Some departments were proactive and solved the challenges; others less so. Often, the role of the Presidency was to help trouble-shoot, particularly in relation to transversal challenges; or to hold departments accountable for outcomes. A framework of monthly reporting to the PES created early warning systems.
Conditions for Success
Conditions for success include:
- Strong political leadership and support from the President; championing of the PES by relevant Ministers; support - and allocation of human resources - from Directors General in key implementing departments.
- A mechanism to drive a strategic vision and provide oversight and co-ordination that had authority at the centre of government
- The allocation of a dedicated budget envelope that enabled scale, coupled with the role of National Treasury in budget adjudication against strict, agreed criteria
- Criteria informed by a clear vision of the potential to use employment to address social challenges and create social value - and a high bar for approval.
- Deep understanding of the institutional context of implementation and what can - and cannot - be delivered under given circumstances.
- A context that meant public officials had to put their hands up for more work - creating a coalition of the willing, committed to making a difference.
Replication
The PES has enabled a portfolio approach to the use of public employment for social innovation. The PES mechanism can certainly be reproduced, at national levels as well as, for example, in a city - in both developed and developing contexts. It can target stubborn pockets of unemployment in depressed areas - or be part of a just transition strategy. Criteria can vary depending on context and purpose.
Many of the individual PES programmes can also be replicated. For example, every society has schools, that can provide a high-quality work experience for school assistants, often with a 1:1 mentorship relationship with teachers. It can be used to address particular categories of exclusion within a labour market.

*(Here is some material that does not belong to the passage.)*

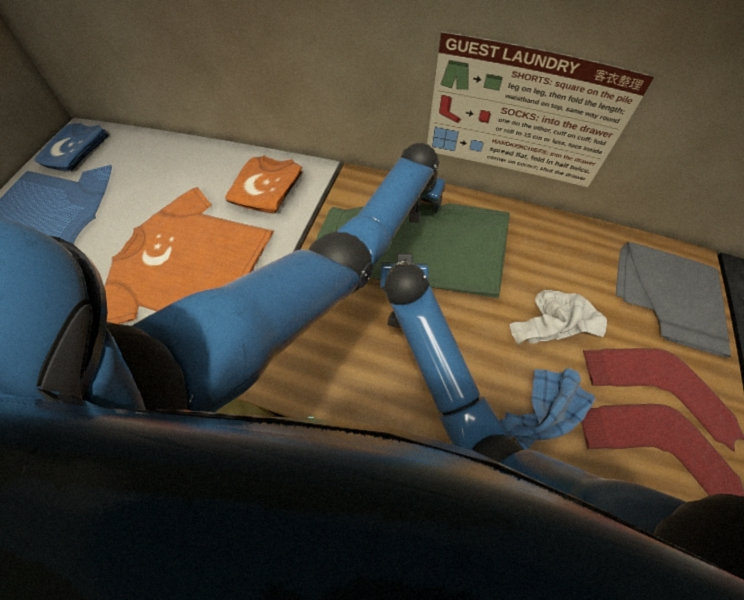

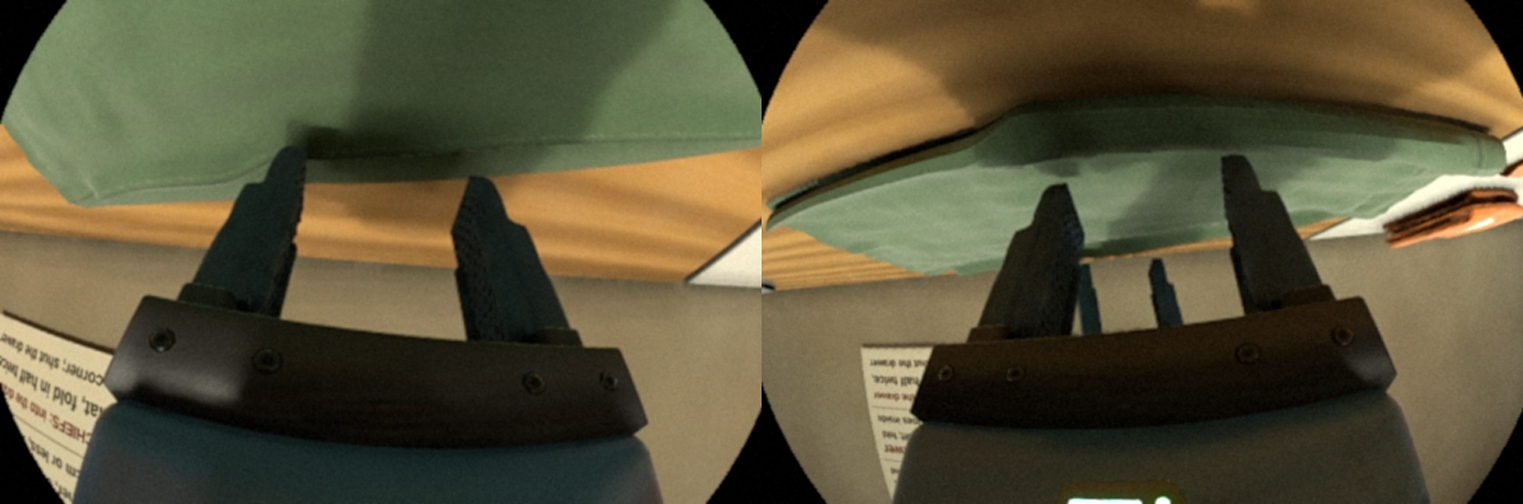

Social Employment can also be replicated anywhere that has unemployment, social challenges and an active civil society willing to manage 'work for the common good'. It's a powerful tool for inclusion - for example, of refugees.
Lessons Learned
- Unemployment has dire social consequences. Employment and economic inclusion matter too much to society to leave to markets alone.
- Designing for scale is about more than just replication of a project-scale pilot. Scale is enabled by inter alia: use of distributed systems; use of demand-responsive funding mechanisms that are purpose-driven rather than prescribing outputs; whole of society approaches that crowd in capacity.
- Programme management really matters, but tends to be treated as a form of 'leakage'. This can sabotage the quality of outcomes.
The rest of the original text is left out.